The solution to this problem implemented in debops.redis_sentinel role is usage of a separate /etc/redis/sentinel-<instance>/ directory for each Redis Sentinel instance. This allows usage of multiple configuration files and even scripts for each Redis Sentinel instance, with configuration applied dynamically at runtime. The sentinel.conf configuration file is generated by Ansible at the instance initialization and not touched after that, since it is modified directly by Redis. This ensures idempotency and allows Ansible and Redis to work together.

Configuration variables

The debops.redis_sentinel Ansible role exposes a set of default variables that can be used to define and modify Redis configuration per instance. Configuration defined in each one is merged together in the redis_sentinel__combined_configuration using a special filter plugin. Multiple configuration entries defined in the format of the redis_sentinel__configuration parameters are merged together, therefore there's no need to copy everything to the Ansible inventory.

The variables are merged in the following order:

  • the redis_sentinel__default_base_options and the redis_sentinel__base_options hold the default parameters applied to all of the Redis Sentinel instances on a particular host. These variables can be used to override options applied to all instances when needed.

  • the redis_sentinel__default_instances and the all/group/host variant of the same variable are used to generate configuration for each instance, which is then put in the configuration pipeline via the redis_sentinel__default_configuration variable.
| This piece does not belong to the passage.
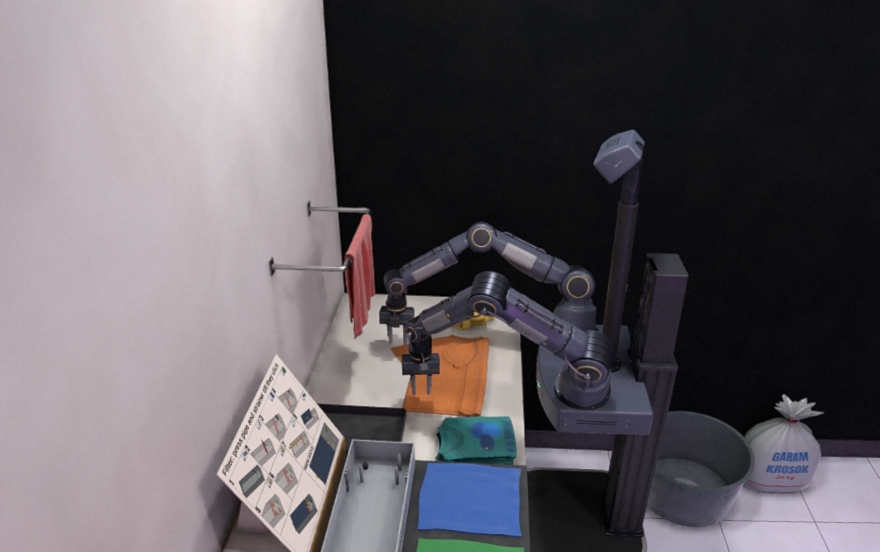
Each instance will include the base options defined for all instances, and per-instance configuration like port, UNIX socket path, optional systemd overrides, etc.
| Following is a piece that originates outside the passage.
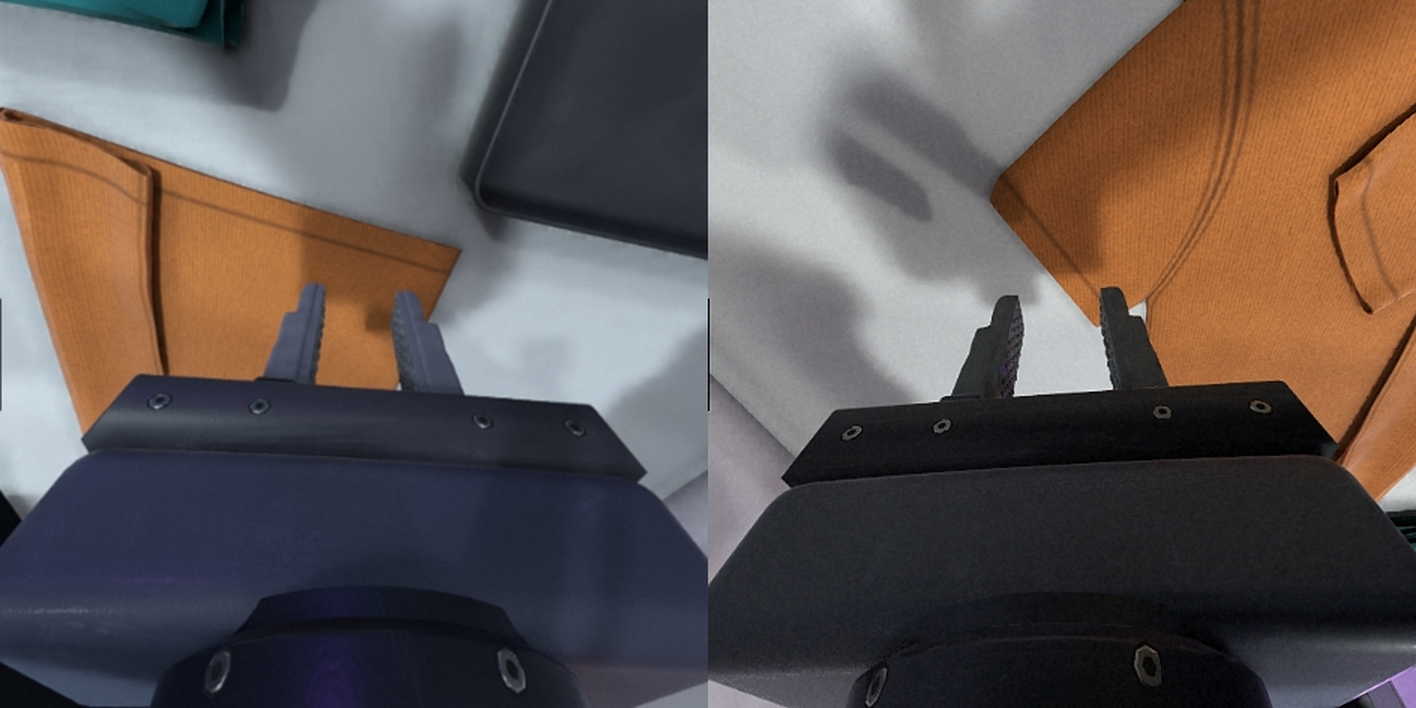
    Additionally, each instance checks the redis_sentinel__default_monitors variable and the all/group/host variant of the same variable to include any monitors defined in them. Monitors that are confined to a particular Redis Sentinel instance are not included in others.

  • the redis_sentinel__default_configuration and the all/group/host variants include the actual configuration used by the role to generate the Redis Sentinel configuration files, systemd service configuration. The variables are joined together in the redis_sentinel__combined_configuration variable which is used in varius role tasks and templates. These variables can be used to override per-instance configuration if needed.
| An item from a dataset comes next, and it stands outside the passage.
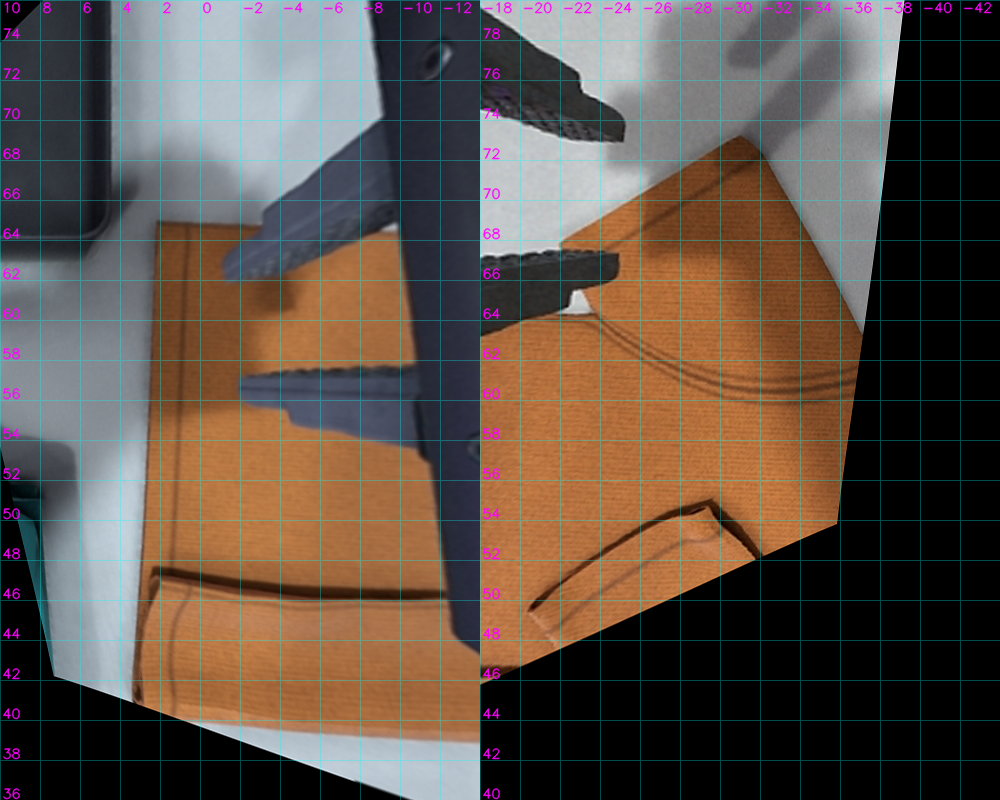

Configuration file structure

The generated configuration file structure contains the following files:

/etc/redis
├── sentinel-main/
│   ├── notify.d/
│   ├── reconfig.d/
│   ├── notify.sh*
│   ├── reconfig.sh*
│   └── sentinel.conf
├── sentinel-second/
│   ├── notify.d/
│   ├── reconfig.d/
│   ├── notify.sh*
│   ├── reconfig.sh*
│   └── sentinel.conf
├── sentinel-third/
│   ├── notify.d/
│   ├── reconfig.d/
│   ├── notify.sh*
│   ├── reconfig.sh*
│   └── sentinel.conf
└── sentinel.conf

The sentinel.conf file in each subdirectory is generated by Ansible at instance initialization. It will not be touched by Ansible later on, because Redis Sentinel modifies it directly.

The reconfig.sh and notify.sh scripts are hooks for the client-reconfig-script and notification-script parameters. They will run all scripts in their corresponding directories via the run-parts command. You can put custom scripts in these subdirectories to perform actions on certain Redis Sentinel events; see the Sentinel documentation for more details.